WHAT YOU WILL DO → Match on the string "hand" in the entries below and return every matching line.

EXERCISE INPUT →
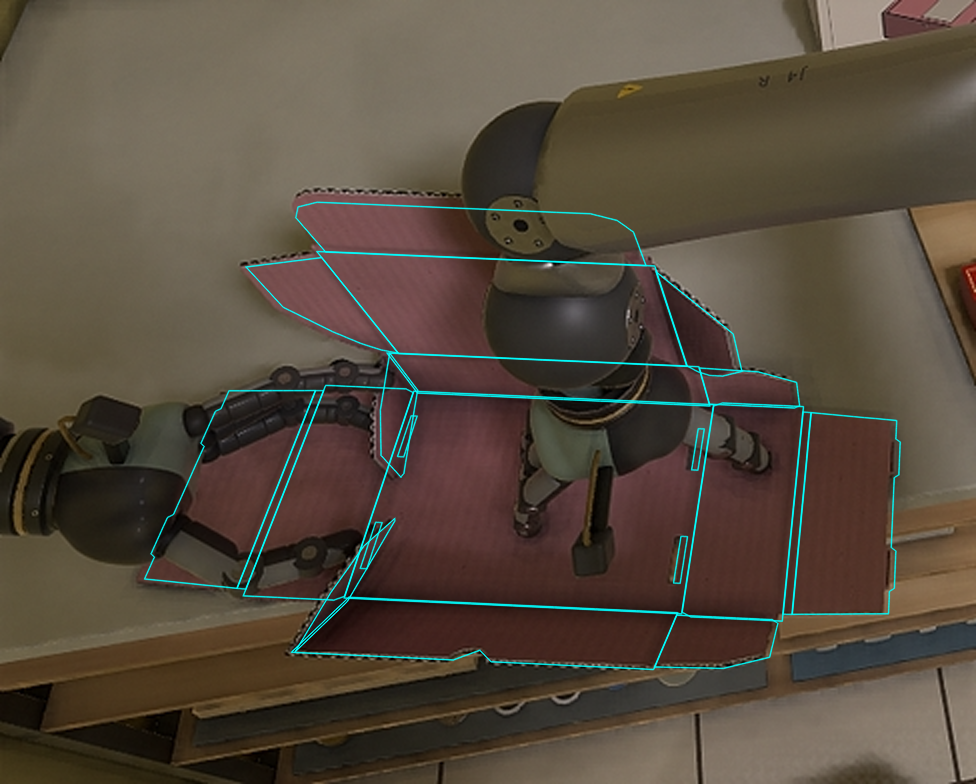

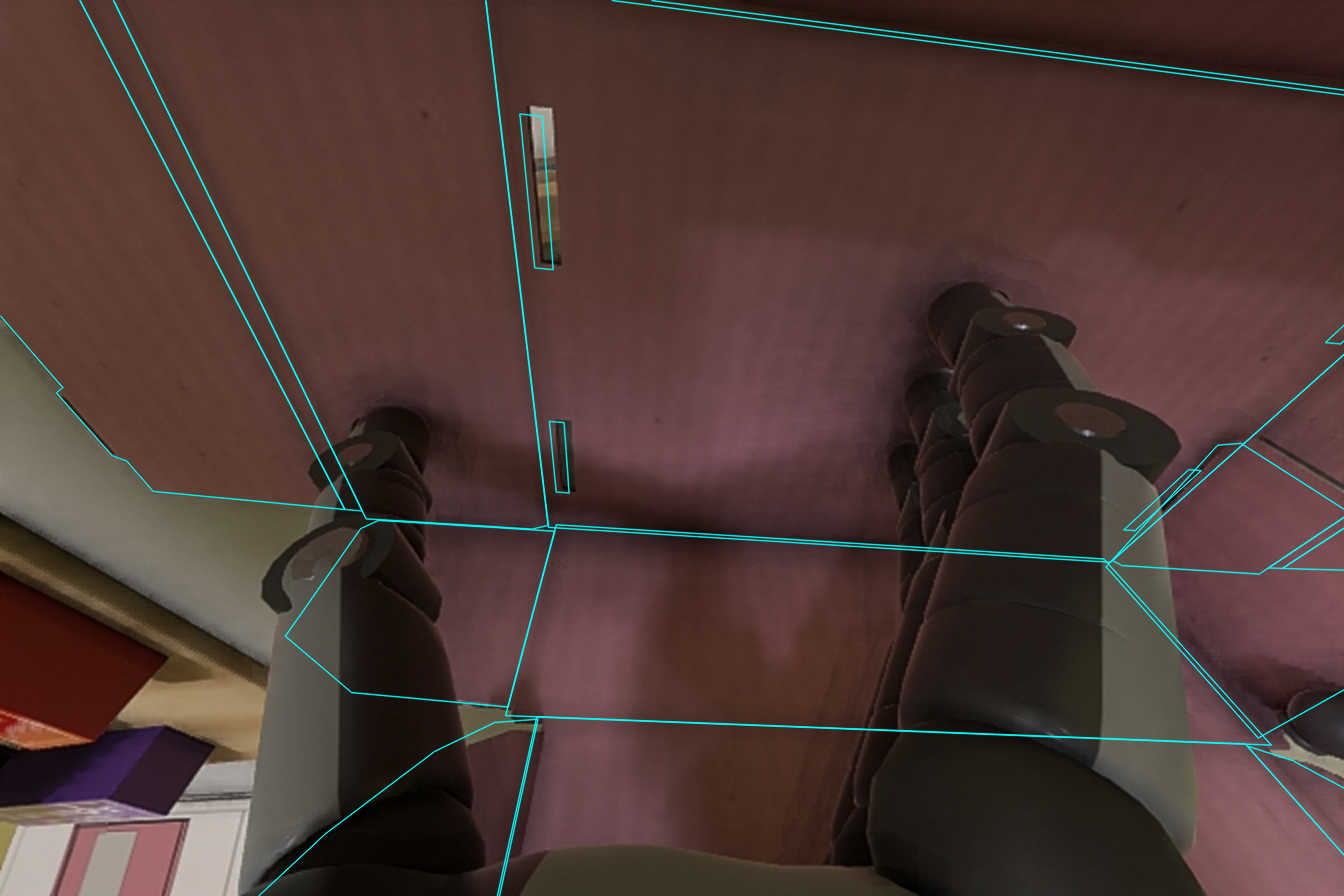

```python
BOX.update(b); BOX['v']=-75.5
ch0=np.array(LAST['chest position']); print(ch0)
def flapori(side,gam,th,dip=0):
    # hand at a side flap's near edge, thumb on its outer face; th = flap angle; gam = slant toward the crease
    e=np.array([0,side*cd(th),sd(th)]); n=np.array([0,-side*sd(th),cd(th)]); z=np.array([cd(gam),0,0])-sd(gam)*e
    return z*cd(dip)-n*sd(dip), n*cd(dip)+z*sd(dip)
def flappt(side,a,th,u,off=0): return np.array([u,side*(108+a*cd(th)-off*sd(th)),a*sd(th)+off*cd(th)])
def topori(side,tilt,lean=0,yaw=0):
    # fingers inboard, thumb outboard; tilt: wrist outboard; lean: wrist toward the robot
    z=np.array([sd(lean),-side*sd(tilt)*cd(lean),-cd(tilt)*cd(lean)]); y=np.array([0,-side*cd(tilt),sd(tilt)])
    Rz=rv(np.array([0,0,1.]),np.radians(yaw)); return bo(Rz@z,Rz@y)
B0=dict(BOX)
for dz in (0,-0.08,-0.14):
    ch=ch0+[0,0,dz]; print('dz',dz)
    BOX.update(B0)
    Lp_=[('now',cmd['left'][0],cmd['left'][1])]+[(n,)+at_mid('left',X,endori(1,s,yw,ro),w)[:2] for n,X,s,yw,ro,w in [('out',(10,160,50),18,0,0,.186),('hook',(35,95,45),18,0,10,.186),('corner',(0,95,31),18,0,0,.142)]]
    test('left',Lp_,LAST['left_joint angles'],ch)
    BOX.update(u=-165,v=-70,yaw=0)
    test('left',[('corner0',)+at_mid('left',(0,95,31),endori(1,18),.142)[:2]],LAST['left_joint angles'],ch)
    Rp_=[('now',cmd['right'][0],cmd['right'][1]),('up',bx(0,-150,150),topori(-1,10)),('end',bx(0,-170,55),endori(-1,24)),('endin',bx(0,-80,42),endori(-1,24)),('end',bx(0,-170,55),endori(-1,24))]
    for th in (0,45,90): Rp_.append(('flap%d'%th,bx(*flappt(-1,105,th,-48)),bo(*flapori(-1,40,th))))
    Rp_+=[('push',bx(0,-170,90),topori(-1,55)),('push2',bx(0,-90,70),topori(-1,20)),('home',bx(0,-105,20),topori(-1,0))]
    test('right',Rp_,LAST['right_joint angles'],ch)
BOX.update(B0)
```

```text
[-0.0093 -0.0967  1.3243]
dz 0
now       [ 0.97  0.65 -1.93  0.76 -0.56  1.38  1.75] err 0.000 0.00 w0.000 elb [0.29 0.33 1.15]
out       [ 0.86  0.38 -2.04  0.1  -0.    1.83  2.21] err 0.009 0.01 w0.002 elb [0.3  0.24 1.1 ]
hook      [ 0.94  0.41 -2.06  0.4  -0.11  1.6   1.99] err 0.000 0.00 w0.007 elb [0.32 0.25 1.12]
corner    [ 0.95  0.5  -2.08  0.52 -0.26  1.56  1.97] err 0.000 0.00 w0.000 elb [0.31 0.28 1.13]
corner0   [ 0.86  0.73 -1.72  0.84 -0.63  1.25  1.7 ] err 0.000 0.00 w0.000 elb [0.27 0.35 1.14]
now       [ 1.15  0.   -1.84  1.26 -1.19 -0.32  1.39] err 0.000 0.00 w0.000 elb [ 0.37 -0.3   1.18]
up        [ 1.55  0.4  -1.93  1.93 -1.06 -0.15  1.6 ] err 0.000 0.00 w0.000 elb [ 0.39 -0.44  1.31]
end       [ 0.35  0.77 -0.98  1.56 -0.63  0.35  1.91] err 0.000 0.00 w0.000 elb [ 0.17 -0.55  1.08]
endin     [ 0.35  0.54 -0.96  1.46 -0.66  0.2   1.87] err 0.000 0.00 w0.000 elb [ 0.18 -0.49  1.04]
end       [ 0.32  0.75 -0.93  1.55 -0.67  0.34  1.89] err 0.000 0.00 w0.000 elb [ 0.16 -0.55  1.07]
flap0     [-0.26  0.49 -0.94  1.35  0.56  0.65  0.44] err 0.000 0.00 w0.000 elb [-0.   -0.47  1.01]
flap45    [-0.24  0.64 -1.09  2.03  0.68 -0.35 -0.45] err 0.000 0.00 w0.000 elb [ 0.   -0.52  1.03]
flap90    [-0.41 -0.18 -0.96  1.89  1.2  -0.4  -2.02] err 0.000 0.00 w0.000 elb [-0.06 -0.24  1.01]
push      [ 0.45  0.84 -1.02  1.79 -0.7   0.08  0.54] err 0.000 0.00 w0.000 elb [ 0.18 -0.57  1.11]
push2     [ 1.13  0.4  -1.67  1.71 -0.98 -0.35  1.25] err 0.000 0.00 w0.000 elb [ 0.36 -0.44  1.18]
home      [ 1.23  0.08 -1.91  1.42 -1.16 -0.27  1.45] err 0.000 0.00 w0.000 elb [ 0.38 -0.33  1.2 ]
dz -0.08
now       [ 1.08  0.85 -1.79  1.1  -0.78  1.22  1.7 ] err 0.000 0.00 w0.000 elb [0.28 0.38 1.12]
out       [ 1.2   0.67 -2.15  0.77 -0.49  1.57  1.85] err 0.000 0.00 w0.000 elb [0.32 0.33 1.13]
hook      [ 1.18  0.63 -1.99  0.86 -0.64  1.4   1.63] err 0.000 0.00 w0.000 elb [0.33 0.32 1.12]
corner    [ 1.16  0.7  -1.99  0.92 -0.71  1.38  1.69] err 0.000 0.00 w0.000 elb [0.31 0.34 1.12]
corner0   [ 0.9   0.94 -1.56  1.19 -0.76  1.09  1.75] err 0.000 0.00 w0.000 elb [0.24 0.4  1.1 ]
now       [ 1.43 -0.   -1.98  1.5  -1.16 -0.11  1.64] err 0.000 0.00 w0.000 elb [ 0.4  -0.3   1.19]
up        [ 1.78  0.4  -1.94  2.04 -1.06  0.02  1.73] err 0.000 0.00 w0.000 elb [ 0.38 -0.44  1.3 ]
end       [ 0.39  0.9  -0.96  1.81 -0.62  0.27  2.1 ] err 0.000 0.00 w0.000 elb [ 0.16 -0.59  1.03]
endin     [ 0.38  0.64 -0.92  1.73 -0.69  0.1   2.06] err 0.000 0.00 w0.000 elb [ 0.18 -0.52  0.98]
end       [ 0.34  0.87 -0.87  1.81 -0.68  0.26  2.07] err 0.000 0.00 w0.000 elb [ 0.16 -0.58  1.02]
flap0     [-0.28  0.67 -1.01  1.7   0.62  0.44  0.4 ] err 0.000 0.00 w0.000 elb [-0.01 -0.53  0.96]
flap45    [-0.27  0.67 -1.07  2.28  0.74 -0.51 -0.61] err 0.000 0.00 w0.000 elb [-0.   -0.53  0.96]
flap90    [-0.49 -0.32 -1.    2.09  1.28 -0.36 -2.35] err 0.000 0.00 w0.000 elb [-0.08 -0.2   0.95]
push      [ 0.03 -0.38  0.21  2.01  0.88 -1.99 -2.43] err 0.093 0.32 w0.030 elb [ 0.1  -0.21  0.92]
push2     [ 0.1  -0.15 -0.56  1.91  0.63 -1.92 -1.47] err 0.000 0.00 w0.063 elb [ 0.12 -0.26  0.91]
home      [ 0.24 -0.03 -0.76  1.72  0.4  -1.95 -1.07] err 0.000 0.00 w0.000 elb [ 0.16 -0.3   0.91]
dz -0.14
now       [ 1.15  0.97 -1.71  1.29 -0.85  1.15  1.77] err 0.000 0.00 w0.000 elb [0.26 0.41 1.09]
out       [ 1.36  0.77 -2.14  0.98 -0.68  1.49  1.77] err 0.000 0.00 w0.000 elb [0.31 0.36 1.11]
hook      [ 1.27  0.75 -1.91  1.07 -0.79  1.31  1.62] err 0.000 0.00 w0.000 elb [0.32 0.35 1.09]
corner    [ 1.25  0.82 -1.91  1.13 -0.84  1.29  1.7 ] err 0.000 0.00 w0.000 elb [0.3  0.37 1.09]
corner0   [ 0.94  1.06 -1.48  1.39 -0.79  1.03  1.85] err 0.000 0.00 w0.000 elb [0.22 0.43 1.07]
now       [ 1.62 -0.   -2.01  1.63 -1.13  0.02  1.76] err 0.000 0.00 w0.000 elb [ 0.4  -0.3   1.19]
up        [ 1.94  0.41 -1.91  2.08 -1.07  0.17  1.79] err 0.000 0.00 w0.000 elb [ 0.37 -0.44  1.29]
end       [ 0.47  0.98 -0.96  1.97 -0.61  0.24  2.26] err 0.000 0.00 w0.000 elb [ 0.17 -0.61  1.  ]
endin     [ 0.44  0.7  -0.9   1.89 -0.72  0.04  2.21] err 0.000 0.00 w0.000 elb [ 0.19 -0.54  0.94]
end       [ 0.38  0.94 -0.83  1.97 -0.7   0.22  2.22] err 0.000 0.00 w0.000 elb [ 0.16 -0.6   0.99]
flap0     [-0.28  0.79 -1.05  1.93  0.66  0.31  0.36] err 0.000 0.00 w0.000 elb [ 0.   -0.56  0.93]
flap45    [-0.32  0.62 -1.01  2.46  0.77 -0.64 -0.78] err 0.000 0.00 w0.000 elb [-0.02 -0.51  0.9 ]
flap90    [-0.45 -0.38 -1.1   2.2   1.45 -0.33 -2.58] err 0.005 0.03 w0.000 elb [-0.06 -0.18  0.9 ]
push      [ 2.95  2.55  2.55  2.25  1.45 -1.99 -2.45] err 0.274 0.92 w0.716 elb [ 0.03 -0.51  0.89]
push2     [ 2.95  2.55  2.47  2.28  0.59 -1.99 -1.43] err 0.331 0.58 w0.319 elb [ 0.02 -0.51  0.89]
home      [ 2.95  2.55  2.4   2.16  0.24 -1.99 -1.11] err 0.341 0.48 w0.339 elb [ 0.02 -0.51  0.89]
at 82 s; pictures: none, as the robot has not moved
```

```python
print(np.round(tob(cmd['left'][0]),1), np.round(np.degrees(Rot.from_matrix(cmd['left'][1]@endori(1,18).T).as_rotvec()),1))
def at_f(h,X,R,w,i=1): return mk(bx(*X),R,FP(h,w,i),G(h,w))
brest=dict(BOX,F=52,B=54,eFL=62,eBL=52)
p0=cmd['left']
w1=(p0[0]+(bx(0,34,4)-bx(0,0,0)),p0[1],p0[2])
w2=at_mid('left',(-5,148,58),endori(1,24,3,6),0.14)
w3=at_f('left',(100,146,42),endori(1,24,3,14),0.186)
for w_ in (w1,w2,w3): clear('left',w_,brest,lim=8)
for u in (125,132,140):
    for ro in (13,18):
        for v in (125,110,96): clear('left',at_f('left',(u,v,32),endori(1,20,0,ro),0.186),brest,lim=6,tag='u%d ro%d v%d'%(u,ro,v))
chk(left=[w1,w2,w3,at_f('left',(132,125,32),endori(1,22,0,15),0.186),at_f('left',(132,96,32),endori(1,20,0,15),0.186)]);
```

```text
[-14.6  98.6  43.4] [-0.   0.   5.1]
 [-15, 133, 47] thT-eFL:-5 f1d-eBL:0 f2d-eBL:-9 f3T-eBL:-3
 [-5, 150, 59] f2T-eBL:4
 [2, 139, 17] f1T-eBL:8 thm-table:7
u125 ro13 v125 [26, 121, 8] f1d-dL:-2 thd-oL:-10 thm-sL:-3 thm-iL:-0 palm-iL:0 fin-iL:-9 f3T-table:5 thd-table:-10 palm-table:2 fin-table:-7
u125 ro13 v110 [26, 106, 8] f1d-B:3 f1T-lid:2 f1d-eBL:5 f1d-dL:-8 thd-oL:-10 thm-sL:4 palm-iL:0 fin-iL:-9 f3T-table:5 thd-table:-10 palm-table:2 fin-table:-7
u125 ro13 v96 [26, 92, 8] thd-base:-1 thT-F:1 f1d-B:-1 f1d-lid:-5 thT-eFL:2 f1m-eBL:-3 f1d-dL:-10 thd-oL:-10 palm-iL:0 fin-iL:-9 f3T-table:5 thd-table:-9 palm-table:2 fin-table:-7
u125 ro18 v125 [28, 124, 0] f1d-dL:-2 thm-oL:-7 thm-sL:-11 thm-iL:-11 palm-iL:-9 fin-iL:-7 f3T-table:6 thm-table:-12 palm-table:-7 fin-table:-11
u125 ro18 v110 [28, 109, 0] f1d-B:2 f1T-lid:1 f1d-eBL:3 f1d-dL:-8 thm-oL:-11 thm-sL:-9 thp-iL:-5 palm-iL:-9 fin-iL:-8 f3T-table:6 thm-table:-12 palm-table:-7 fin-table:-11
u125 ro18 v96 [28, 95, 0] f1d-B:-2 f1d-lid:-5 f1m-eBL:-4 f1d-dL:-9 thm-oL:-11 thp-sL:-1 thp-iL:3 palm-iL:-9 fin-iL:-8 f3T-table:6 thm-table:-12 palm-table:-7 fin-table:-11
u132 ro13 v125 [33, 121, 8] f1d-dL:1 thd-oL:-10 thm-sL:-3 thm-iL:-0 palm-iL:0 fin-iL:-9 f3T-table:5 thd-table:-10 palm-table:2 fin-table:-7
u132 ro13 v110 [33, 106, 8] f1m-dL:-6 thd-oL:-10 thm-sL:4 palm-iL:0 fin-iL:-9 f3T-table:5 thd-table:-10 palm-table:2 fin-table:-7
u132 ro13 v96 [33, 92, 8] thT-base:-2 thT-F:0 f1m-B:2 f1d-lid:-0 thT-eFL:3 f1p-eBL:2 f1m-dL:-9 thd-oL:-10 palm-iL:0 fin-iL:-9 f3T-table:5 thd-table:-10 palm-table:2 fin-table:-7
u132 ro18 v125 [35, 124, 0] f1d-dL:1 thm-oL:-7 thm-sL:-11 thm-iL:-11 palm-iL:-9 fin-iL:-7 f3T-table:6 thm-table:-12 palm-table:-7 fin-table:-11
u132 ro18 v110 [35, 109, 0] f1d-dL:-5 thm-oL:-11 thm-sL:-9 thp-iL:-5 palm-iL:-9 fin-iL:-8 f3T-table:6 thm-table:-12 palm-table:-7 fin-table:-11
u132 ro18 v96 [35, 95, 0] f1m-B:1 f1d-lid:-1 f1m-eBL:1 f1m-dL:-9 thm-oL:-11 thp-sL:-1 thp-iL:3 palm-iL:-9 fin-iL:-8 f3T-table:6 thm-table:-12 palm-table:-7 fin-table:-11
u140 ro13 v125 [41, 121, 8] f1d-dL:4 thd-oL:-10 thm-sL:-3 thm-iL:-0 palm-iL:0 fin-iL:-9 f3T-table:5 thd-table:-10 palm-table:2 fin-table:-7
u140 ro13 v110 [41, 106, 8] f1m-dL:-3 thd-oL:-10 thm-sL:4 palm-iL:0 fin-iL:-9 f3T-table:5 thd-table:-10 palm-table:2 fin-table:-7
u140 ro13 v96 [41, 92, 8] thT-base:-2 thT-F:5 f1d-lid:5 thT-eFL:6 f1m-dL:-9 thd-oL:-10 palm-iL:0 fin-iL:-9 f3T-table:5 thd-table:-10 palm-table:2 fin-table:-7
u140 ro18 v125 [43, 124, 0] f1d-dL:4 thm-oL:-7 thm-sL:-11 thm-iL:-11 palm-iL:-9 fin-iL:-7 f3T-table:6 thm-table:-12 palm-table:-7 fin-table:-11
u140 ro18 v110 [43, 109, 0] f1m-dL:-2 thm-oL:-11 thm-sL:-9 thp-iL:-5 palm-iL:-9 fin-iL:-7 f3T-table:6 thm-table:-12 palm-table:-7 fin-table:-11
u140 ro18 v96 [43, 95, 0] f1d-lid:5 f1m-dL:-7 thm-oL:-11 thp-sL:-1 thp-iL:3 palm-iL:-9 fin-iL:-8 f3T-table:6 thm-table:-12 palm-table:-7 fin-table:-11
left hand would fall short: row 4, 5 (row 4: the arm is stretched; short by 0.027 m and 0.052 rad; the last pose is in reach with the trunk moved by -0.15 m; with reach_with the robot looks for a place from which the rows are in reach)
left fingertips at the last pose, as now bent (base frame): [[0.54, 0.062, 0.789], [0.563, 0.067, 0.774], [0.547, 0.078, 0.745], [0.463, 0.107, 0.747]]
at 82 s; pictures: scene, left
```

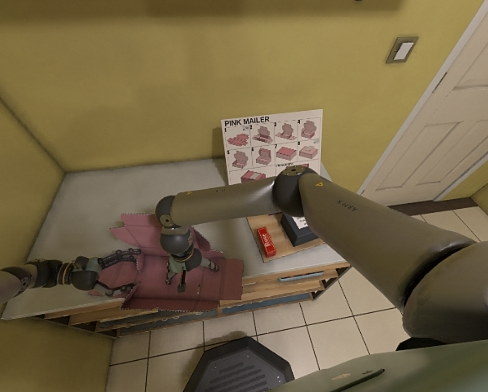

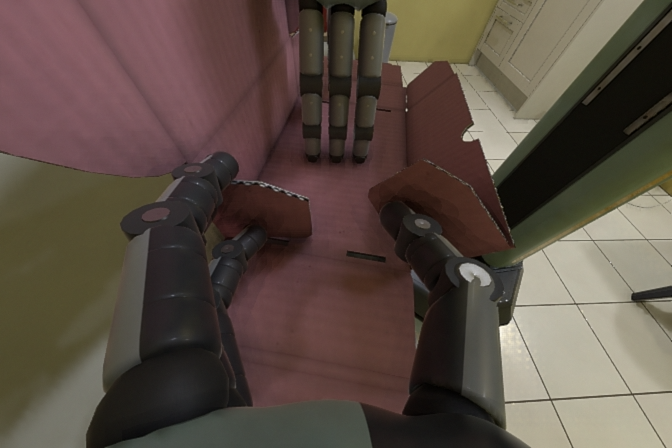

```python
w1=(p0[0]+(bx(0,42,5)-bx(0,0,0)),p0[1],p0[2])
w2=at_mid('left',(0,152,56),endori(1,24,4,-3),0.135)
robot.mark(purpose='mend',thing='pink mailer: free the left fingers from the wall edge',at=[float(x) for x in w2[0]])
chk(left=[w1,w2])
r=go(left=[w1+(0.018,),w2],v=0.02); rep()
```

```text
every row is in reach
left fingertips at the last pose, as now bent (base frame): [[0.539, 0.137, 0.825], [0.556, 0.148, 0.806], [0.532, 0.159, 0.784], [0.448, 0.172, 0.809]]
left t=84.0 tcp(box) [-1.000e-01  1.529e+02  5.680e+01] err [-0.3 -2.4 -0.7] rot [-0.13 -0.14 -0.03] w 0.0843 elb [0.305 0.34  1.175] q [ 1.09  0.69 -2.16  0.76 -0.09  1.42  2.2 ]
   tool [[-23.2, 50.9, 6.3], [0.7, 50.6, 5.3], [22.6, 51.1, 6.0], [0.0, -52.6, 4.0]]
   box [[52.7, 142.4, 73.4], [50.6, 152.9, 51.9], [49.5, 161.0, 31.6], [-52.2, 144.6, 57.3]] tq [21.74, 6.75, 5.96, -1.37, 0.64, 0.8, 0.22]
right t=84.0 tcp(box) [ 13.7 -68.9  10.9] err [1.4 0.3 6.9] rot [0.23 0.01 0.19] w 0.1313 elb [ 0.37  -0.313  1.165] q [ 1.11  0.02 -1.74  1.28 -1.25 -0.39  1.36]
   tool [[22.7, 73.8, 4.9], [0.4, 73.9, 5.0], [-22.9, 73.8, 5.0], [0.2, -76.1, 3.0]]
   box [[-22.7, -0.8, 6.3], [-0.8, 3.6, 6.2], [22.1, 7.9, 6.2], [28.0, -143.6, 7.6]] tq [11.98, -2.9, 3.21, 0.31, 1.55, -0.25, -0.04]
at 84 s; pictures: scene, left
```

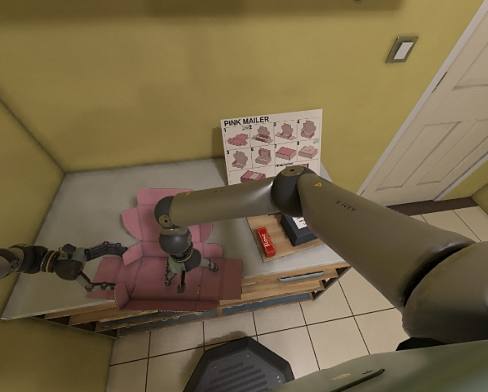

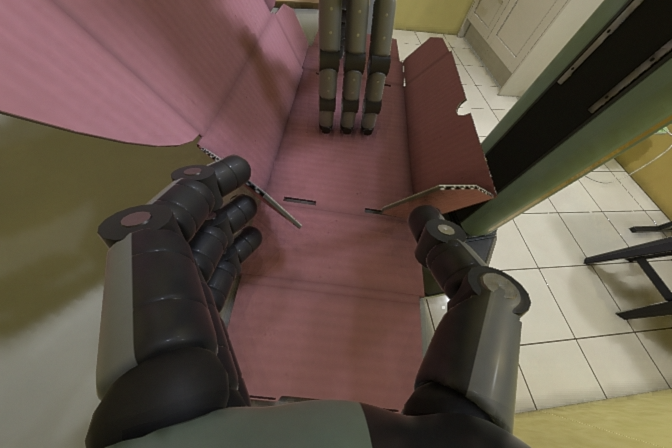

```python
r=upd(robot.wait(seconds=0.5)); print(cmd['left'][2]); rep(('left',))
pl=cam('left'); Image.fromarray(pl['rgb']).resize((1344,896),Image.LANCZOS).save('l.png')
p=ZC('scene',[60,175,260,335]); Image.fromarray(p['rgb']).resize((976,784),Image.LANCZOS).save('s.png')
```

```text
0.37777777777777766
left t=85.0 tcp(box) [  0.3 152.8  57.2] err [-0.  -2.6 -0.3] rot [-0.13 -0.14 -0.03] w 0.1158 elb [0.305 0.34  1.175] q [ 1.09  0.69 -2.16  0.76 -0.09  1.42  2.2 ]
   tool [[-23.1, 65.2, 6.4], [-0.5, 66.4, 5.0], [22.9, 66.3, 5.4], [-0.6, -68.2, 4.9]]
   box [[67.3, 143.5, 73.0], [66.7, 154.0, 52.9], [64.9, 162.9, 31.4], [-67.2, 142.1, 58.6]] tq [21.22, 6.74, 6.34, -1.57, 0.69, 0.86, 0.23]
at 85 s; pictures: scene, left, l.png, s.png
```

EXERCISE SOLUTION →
    # hand at a side flap's near edge, thumb on its outer face; th = flap angle; gam = slant toward the crease
left hand would fall short: row 4, 5 (row 4: the arm is stretched; short by 0.027 m and 0.052 rad; the last pose is in reach with the trunk moved by -0.15 m; with reach_with the robot looks for a place from which the rows are in reach)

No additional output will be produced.